Con le porte chiuse … (Gv 20,19)

Il Vangelo di questa domenica non è solo il racconto della vicenda di Tommaso e della sua professione di fede, quanto anche dell’incontro di Gesù con i discepoli chiusi nel cenacolo: ’venuta la sera, quello stesso giorno, il primo dopo i sabati, con le porte chiuse dove stavano i discepoli per paura dei giudei, venne Gesù e stette in mezzo a loro e disse: pace a voi!’ c’è una certa analogia tra quelle porte sprangate e le nostre in questi giorni. Certo le motivazioni sono diverse; noi vorremmo poterle aprire. Ma una cosa ci accomuna ai discepoli: la paura. E’ la pandemia non i giudei, certo, ma la paura è un sentimento che sempre, oggi come allora chiude, rende sospettosi, disorientati, in difficoltà rispetto al futuro. I discepoli in quel cenacolo stanno come in un sepolcro, sospettosi di tutto e di tutti, in attesa di qualcosa difficile da immaginare.

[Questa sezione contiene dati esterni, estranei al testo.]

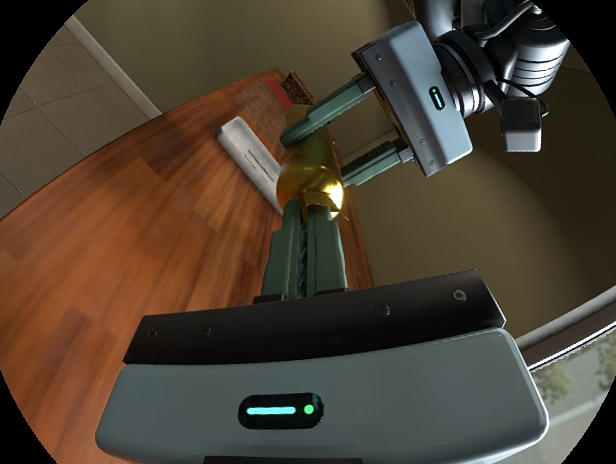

Gesù entra, non gli fanno difficoltà le porte sprangate come non gli ha fatto difficoltà la pietra del sepolcro. E soprattutto non gli ha fatto difficoltà venire con queste persone che Lui ha scelto, delle quali uno lo ha tradito, l’altro l’ha rinnegato, gli altri sono fuggiti, l’hanno abbandonato. Non si vergogna di chiamarli fratelli. Viene incontro. Come sarebbe bello che ci rendessimo conto che questo capita anche a noi, a Pasqua, ed ogni domenica: Gesu viene, ‘sta in mezzo’ e ‘porta la pace’. In mezzo, non davanti come un capo ma in mezzo come un fratello che condivide con noi le nostre ‘paure’. Ci aiuta a conviverci, ci aiuta nel sostenere le preoccupazioni, ci accompagna in questo tempo e nelle sue difficoltà.

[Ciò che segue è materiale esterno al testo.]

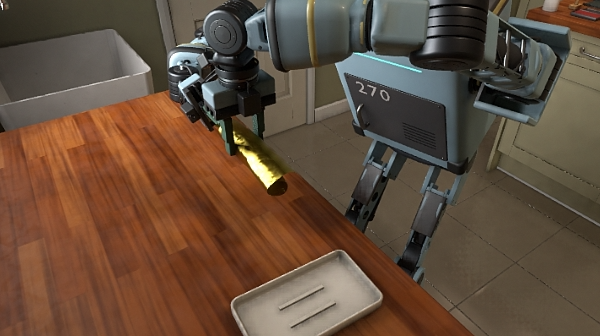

E adesso che timidamente ci si sta preparando alla ‘fase 2’, mi viene spontanea una domanda: ma cosa ci resta di questo periodo? Che cosa abbiamo imparato? Quanto è cresciuta la fede in Gesù? Pensate davvero che le nostre chiese si riempiranno di nuovo? Che tutta questa frenesia on line di messe, celebrazioni, rosari e quant’altro, che senz’altro ci aiuta in questo periodo di emergenza, abbia fatto crescere la consapevolezza della necessità di convertirsi al Signore Gesù? Io non mi m’innamoro del web che è sostituzione, surrogato; che può diventare pericoloso perché va a compiacere la tendenza soprattutto giovanile, e non solo, al ‘divano’. Per uscire da metafora al disimpegno, all’individualismo. Ricordate che papa Francesco alla veglia della giornata della gioventù del 2016 a Cracovia disse:

Ma nella vita c’è un’altra paralisi ancora più pericolosa e spesso difficile da identificare, e che ci costa molto riconoscere. Mi piace chiamarla la paralisi che nasce quando si confonde la FELICITÀ con un DIVANO! Un divano che ci aiuti a stare comodi, tranquilli, ben sicuri. Un divano, come quelli che ci sono adesso, moderni, con massaggi per dormire inclusi, che ci garantiscano ore di tranquillità per trasferirci nel mondo dei videogiochi e passare ore di fronte al computer. Un divano contro ogni tipo di dolore e timore. Un divano che ci faccia stare chiusi in casa senza affaticarci né preoccuparci.

E ancora non vi par strano, comunque segno dei tempi che in tutto questo parlare di fase 2, di riapertura non ci sia un accenno alla dimensione religiosa. Si studia come riaprire le fabbriche, i negozi, le scuole, le biblioteche, ma le chiese? Certo l’economia è importante così la cultura, ma è possibile costruire senza un’anima, senza quel riferimento alle nostre radici cristiane, vero non solo in tempi eccezionali e non solo per la paura.

Posso solo augurarmi che per noi discepoli di Gesù questo tempo serva, servirà, ad ancorarci sempre di più nella fede e a convertire la nostra vita aprendo le porte del nostro cuore al dono dello Spirito del Risorto.